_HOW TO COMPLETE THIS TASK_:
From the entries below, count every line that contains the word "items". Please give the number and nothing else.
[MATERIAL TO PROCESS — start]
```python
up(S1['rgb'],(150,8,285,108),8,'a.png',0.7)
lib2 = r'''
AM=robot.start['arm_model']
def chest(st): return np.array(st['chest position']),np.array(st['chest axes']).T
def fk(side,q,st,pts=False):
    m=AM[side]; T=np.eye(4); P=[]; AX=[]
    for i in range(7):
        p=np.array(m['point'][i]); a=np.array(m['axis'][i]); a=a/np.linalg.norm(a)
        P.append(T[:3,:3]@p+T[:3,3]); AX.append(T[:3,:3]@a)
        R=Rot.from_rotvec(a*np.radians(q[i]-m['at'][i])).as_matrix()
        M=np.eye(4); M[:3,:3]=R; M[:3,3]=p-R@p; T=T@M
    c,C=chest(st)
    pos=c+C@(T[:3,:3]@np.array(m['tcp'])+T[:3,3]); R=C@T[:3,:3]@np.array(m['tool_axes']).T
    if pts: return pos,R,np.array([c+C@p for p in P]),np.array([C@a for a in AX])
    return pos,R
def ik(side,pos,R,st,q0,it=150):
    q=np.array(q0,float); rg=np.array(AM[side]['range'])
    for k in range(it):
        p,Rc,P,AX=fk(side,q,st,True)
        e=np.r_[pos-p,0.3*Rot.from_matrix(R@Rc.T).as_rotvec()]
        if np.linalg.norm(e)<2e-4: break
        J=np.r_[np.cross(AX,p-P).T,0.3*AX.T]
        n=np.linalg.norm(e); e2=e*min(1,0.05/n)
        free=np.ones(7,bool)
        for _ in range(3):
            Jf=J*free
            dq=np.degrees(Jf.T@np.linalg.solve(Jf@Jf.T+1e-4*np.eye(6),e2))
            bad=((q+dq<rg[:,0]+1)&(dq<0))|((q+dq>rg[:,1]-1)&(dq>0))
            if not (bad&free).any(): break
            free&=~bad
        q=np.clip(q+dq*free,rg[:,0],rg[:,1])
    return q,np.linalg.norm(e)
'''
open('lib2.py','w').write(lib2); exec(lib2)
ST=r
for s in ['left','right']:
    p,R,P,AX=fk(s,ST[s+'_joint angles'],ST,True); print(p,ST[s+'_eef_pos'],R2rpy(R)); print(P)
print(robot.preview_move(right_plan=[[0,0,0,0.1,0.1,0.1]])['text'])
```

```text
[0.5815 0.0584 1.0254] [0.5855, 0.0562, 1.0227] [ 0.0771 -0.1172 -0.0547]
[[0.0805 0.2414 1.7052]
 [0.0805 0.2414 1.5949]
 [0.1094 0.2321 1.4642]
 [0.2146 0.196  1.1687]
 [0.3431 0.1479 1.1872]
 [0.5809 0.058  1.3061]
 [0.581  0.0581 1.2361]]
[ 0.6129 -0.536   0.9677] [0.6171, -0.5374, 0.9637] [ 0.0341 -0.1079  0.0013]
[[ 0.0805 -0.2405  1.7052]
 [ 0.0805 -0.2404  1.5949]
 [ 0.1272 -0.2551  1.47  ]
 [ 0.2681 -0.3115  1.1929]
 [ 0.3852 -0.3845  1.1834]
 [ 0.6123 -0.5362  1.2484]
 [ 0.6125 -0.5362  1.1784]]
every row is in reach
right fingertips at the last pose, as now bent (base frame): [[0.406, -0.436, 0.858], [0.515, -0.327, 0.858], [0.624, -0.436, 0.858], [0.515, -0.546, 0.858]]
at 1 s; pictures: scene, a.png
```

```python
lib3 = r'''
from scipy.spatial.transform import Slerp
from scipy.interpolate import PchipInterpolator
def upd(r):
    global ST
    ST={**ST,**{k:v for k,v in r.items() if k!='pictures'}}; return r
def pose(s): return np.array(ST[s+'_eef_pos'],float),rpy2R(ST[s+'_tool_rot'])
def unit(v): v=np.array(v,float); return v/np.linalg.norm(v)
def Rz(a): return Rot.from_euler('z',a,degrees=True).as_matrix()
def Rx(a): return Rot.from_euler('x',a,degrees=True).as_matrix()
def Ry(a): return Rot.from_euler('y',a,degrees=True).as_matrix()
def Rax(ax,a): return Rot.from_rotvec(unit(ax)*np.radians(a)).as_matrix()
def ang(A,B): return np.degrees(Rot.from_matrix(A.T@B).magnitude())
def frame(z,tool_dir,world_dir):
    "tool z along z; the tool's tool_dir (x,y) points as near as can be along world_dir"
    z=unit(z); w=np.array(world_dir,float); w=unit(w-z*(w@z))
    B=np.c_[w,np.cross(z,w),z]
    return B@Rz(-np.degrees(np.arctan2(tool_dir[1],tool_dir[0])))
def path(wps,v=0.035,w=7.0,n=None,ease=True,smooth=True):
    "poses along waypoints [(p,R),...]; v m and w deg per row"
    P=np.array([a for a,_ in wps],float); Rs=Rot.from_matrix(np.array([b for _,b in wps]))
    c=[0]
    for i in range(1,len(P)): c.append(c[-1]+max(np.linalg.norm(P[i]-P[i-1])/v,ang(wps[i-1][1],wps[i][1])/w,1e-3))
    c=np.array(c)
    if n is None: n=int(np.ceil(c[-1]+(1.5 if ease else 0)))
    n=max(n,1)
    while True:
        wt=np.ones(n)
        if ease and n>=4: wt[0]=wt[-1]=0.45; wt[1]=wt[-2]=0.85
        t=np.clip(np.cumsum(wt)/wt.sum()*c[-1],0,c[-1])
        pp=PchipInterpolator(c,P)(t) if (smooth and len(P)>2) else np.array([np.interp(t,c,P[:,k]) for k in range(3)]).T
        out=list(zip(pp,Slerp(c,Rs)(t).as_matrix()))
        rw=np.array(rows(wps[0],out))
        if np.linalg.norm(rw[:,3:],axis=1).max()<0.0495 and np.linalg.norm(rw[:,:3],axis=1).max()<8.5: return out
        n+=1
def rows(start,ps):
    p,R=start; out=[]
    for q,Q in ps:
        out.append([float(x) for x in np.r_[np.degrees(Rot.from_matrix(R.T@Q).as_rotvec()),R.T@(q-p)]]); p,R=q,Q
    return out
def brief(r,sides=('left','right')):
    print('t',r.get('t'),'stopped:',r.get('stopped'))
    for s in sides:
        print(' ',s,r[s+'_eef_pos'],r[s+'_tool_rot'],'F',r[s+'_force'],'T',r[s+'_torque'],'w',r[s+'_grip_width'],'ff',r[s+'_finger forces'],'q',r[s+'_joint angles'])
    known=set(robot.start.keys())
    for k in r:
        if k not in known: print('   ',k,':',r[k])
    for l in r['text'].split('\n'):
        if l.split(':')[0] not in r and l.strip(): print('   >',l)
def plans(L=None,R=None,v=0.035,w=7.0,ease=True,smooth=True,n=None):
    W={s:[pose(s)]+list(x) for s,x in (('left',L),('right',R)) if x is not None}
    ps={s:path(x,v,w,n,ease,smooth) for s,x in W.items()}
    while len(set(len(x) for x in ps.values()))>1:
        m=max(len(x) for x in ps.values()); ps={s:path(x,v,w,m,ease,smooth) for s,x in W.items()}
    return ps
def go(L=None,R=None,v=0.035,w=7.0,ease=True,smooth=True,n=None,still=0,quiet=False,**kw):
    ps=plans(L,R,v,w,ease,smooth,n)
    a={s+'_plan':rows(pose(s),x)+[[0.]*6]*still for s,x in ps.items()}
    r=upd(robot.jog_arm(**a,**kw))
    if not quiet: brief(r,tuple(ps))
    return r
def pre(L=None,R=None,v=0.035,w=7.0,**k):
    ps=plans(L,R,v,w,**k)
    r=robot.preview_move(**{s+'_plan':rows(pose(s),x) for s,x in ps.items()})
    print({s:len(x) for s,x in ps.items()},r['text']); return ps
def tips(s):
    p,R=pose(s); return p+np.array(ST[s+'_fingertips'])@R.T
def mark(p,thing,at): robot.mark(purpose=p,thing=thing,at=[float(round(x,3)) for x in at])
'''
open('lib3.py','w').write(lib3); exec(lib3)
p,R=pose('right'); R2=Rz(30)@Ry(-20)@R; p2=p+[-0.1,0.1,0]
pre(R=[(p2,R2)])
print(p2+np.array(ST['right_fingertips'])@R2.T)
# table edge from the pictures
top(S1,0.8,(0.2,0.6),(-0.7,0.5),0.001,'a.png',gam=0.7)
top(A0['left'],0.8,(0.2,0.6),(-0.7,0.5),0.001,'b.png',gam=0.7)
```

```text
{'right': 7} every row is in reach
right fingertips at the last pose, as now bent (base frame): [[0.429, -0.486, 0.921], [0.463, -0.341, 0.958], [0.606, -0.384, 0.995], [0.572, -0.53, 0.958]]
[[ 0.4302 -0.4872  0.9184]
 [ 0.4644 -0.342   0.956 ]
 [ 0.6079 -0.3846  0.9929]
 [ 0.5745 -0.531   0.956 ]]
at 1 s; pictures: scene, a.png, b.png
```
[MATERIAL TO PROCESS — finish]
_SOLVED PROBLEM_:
6